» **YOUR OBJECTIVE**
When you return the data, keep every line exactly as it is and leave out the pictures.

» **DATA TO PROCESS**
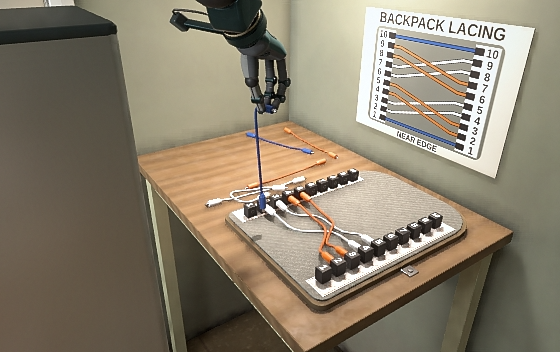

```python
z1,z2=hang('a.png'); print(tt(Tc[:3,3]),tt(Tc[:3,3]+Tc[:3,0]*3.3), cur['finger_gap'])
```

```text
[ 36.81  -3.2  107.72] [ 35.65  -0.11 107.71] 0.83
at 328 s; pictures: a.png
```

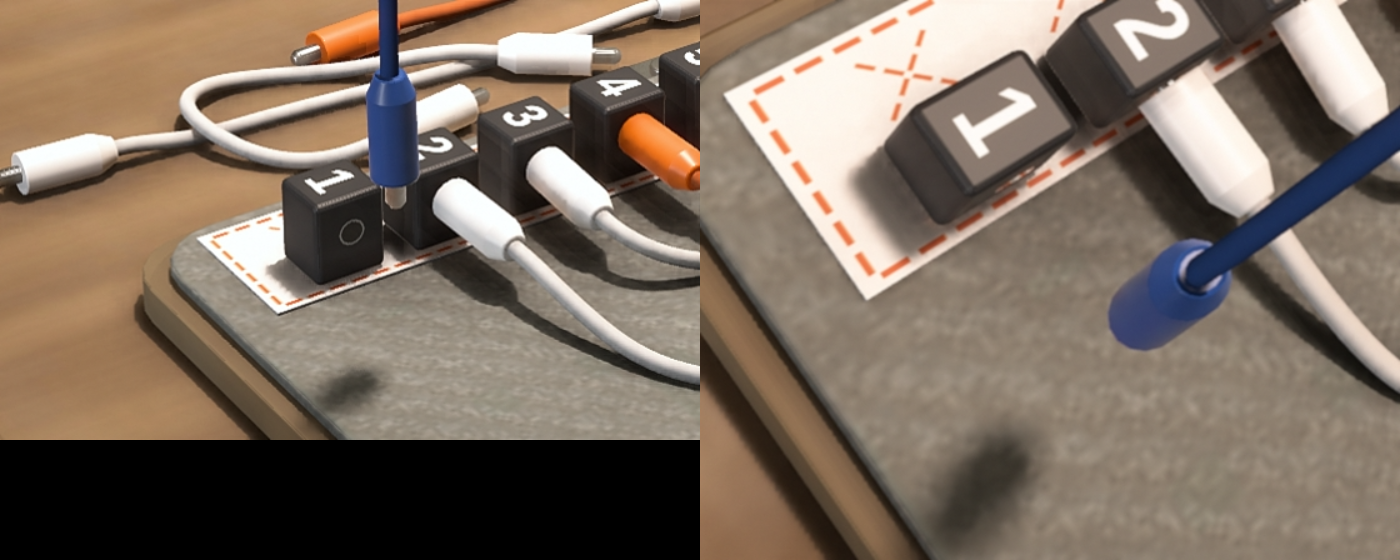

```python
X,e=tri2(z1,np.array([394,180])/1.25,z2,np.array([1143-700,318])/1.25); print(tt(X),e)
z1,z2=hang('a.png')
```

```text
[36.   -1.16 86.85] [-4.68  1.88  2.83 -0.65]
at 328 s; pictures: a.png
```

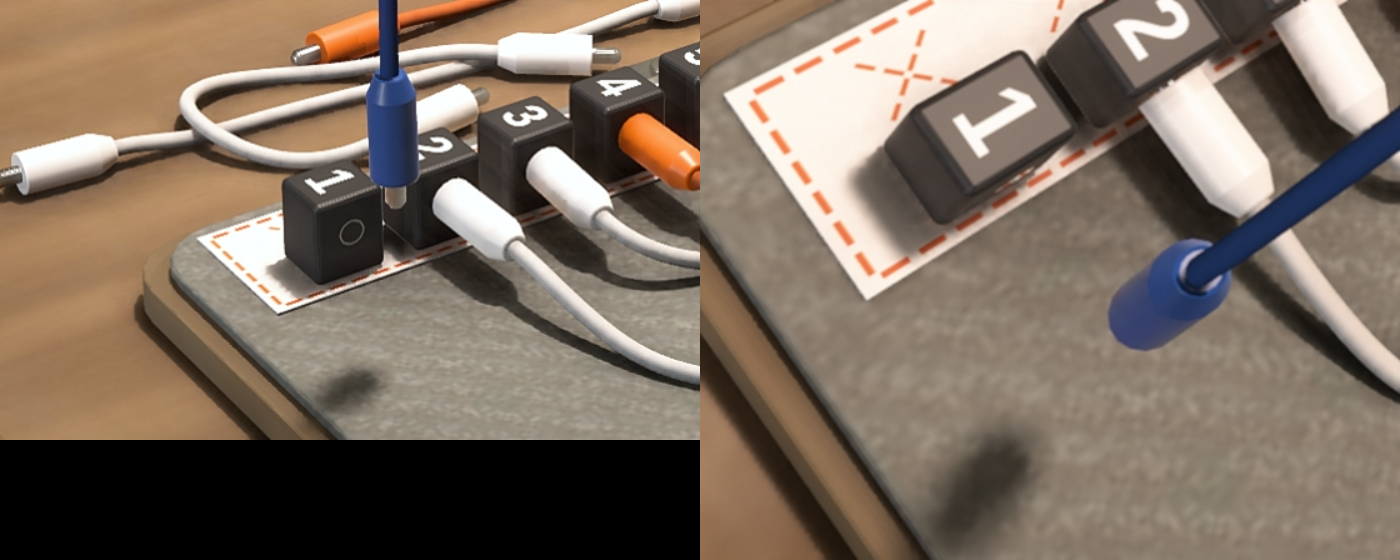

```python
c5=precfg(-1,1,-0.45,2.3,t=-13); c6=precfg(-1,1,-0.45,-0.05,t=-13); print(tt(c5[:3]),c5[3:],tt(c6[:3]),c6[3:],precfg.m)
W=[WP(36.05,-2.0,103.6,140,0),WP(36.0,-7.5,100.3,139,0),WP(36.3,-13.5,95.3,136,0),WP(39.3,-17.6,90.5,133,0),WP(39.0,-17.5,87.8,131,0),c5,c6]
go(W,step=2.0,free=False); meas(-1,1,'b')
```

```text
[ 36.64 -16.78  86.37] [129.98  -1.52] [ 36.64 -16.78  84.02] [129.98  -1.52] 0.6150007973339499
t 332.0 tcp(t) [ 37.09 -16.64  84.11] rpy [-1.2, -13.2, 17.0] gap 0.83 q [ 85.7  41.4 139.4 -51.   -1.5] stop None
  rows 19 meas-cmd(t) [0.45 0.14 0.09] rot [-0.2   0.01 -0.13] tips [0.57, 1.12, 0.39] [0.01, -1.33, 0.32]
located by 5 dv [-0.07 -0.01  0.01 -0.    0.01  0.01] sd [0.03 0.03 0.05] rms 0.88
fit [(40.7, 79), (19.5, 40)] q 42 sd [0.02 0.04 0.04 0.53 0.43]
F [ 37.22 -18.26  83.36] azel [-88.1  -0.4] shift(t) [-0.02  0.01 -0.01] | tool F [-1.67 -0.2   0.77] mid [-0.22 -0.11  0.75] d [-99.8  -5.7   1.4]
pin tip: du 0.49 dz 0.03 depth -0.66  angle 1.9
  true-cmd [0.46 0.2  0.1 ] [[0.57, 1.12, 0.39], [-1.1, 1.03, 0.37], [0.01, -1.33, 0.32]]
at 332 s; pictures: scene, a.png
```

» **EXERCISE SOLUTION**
```python
z1,z2=hang('a.png'); print(tt(Tc[:3,3]),tt(Tc[:3,3]+Tc[:3,0]*3.3), cur['finger_gap'])
```

```text
[ 36.81  -3.2  107.72] [ 35.65  -0.11 107.71] 0.83
at 328 s; pictures: a.png
```


```python
X,e=tri2(z1,np.array([394,180])/1.25,z2,np.array([1143-700,318])/1.25); print(tt(X),e)
z1,z2=hang('a.png')
```

```text
[36.   -1.16 86.85] [-4.68  1.88  2.83 -0.65]
at 328 s; pictures: a.png
```


```python
c5=precfg(-1,1,-0.45,2.3,t=-13); c6=precfg(-1,1,-0.45,-0.05,t=-13); print(tt(c5[:3]),c5[3:],tt(c6[:3]),c6[3:],precfg.m)
W=[WP(36.05,-2.0,103.6,140,0),WP(36.0,-7.5,100.3,139,0),WP(36.3,-13.5,95.3,136,0),WP(39.3,-17.6,90.5,133,0),WP(39.0,-17.5,87.8,131,0),c5,c6]
go(W,step=2.0,free=False); meas(-1,1,'b')
```

```text
[ 36.64 -16.78  86.37] [129.98  -1.52] [ 36.64 -16.78  84.02] [129.98  -1.52] 0.6150007973339499
t 332.0 tcp(t) [ 37.09 -16.64  84.11] rpy [-1.2, -13.2, 17.0] gap 0.83 q [ 85.7  41.4 139.4 -51.   -1.5] stop None
  rows 19 meas-cmd(t) [0.45 0.14 0.09] rot [-0.2   0.01 -0.13] tips [0.57, 1.12, 0.39] [0.01, -1.33, 0.32]
located by 5 dv [-0.07 -0.01  0.01 -0.    0.01  0.01] sd [0.03 0.03 0.05] rms 0.88
fit [(40.7, 79), (19.5, 40)] q 42 sd [0.02 0.04 0.04 0.53 0.43]
F [ 37.22 -18.26  83.36] azel [-88.1  -0.4] shift(t) [-0.02  0.01 -0.01] | tool F [-1.67 -0.2   0.77] mid [-0.22 -0.11  0.75] d [-99.8  -5.7   1.4]
pin tip: du 0.49 dz 0.03 depth -0.66  angle 1.9
  true-cmd [0.46 0.2  0.1 ] [[0.57, 1.12, 0.39], [-1.1, 1.03, 0.37], [0.01, -1.33, 0.32]]
at 332 s; pictures: scene, a.png
```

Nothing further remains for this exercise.